The young women who lived here until recently were popular members of sororities at the University of Idaho and regularly threw parties.
They documented their lives on social media, with choreographed videos of group dances and photographs dressing up for nights out.
But four weeks ago this apparent student idyll was shattered when three of the housemates – Kaylee Goncalves, Maddie Mogen and Xana Kernodle, and Xana’s boyfriend Ethan Chapin – were brutally murdered.

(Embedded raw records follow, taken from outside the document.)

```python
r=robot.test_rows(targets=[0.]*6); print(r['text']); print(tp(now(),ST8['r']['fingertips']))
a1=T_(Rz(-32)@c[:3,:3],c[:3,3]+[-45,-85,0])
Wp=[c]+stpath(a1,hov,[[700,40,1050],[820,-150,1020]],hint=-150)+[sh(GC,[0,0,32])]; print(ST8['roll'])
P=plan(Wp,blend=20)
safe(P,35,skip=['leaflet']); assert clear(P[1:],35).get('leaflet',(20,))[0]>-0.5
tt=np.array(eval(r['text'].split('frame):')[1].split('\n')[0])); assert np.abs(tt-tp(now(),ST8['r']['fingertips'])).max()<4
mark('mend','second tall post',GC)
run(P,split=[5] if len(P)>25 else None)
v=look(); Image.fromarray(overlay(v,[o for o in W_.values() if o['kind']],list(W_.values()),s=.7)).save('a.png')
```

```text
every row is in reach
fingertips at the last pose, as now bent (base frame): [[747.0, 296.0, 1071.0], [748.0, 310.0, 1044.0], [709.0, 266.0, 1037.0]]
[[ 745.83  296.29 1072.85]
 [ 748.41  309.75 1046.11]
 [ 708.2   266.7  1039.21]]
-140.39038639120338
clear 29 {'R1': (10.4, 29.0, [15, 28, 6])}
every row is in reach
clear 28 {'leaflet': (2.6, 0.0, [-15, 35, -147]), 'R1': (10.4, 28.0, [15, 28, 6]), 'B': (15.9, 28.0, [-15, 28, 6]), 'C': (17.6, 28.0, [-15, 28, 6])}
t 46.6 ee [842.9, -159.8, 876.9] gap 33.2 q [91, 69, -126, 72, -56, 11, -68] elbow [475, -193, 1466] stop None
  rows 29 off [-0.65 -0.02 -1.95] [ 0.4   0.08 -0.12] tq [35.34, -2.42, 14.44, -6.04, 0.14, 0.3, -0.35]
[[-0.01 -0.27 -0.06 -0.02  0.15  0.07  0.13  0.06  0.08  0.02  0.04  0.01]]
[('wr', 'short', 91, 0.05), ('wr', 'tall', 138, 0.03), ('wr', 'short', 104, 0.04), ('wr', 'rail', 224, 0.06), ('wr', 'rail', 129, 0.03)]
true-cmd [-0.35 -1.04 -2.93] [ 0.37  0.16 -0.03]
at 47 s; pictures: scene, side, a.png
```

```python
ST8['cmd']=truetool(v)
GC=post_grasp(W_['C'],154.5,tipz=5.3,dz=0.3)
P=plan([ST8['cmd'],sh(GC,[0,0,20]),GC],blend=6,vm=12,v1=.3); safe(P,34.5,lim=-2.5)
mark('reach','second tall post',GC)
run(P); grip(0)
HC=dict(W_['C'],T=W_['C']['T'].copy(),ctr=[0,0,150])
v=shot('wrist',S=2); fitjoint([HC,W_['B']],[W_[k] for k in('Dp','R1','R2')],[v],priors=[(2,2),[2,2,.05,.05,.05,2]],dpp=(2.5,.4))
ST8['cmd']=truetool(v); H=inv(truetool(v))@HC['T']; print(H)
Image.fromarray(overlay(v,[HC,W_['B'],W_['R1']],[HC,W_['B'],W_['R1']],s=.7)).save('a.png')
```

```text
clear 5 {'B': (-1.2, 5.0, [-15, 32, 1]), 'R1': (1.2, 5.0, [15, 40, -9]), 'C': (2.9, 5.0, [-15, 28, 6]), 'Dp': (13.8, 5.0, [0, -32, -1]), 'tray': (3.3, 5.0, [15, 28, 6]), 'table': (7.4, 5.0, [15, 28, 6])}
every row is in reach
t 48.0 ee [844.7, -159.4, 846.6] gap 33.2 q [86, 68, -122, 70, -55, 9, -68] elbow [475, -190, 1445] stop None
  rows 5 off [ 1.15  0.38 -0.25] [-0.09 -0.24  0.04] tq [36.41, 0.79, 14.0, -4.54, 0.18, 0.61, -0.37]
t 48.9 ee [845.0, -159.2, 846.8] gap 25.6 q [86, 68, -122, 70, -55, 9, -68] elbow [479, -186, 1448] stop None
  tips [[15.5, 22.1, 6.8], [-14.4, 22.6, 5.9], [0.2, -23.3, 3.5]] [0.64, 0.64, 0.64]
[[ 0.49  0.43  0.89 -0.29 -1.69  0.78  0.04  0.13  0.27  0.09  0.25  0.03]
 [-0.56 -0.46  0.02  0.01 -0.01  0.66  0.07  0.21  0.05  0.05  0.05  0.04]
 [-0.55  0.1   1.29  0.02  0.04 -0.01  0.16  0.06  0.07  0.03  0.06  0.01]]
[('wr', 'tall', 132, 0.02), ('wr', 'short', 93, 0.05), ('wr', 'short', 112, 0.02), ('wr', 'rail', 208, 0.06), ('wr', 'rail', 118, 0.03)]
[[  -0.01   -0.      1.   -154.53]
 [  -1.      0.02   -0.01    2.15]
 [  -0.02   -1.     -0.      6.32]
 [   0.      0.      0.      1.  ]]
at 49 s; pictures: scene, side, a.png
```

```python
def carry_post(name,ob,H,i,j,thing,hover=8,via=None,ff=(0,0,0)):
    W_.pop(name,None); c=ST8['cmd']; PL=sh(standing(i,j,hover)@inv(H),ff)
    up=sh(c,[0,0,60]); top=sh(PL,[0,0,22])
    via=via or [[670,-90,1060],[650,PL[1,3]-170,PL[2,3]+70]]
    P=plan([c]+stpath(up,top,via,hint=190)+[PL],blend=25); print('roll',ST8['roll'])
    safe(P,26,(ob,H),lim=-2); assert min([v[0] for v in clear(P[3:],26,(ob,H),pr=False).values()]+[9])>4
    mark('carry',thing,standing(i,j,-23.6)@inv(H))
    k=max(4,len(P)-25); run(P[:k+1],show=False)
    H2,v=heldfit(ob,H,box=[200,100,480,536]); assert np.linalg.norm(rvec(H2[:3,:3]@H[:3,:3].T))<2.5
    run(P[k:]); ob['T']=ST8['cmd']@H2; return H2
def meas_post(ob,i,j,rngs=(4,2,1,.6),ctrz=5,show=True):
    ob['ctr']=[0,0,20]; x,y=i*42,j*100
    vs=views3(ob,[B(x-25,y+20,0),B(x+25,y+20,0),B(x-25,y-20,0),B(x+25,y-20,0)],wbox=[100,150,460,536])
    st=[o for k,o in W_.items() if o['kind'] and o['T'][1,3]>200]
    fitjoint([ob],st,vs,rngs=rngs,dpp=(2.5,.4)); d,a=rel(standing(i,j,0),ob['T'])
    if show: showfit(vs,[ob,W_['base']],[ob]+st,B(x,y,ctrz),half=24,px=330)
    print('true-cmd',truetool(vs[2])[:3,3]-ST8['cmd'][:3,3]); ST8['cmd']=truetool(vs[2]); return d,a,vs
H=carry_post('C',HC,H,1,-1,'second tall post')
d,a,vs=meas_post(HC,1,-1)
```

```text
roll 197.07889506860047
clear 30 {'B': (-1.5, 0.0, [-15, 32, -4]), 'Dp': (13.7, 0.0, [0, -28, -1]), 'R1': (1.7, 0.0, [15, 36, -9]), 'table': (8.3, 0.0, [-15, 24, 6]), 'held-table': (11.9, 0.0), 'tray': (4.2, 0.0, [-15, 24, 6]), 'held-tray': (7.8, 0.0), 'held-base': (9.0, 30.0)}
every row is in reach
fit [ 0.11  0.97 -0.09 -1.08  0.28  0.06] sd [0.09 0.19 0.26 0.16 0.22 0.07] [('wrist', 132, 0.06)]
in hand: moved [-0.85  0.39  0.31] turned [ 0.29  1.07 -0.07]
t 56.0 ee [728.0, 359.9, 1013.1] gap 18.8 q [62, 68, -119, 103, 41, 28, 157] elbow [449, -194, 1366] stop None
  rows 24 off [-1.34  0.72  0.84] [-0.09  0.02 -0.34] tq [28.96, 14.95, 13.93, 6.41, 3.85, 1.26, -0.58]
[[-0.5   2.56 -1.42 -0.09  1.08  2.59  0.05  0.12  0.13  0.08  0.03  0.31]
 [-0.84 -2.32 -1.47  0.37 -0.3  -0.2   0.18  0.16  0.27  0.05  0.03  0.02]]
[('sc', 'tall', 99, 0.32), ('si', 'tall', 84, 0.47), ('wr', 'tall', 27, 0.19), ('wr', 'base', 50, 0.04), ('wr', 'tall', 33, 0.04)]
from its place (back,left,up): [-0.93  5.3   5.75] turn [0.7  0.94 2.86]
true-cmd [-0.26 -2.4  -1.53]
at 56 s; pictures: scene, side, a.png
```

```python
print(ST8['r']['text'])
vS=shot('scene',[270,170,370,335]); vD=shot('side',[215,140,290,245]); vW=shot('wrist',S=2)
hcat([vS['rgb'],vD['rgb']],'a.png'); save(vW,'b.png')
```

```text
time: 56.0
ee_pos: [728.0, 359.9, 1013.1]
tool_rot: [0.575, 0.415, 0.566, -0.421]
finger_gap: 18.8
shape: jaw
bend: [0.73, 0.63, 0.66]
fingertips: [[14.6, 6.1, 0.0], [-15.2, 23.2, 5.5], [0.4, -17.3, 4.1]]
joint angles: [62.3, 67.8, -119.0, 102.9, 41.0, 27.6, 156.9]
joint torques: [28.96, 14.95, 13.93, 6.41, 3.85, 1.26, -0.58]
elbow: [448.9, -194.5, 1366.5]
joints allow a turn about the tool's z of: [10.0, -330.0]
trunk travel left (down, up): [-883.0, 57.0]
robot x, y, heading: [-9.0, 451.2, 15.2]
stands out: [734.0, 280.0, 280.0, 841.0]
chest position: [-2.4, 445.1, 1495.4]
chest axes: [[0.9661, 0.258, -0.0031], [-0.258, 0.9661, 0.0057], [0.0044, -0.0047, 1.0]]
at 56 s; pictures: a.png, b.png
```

In the early hours of a Sunday morning, as they slept in bed, they were stabbed to death with a large knife, their rooms splattered with blood, while two other housemates slept through the attacks.
Four weeks on, no known witnesses have come forward, there is no named suspect, no murder weapon and no obvious motive.
Moscow’s small police force, which hadn’t had a murder for more than seven years, is at the centre of the race to find a killer, or killers.
“It’s hard to tell when or if this town will ever be the same,” Robbie Johnson, the force’s public information officer, says.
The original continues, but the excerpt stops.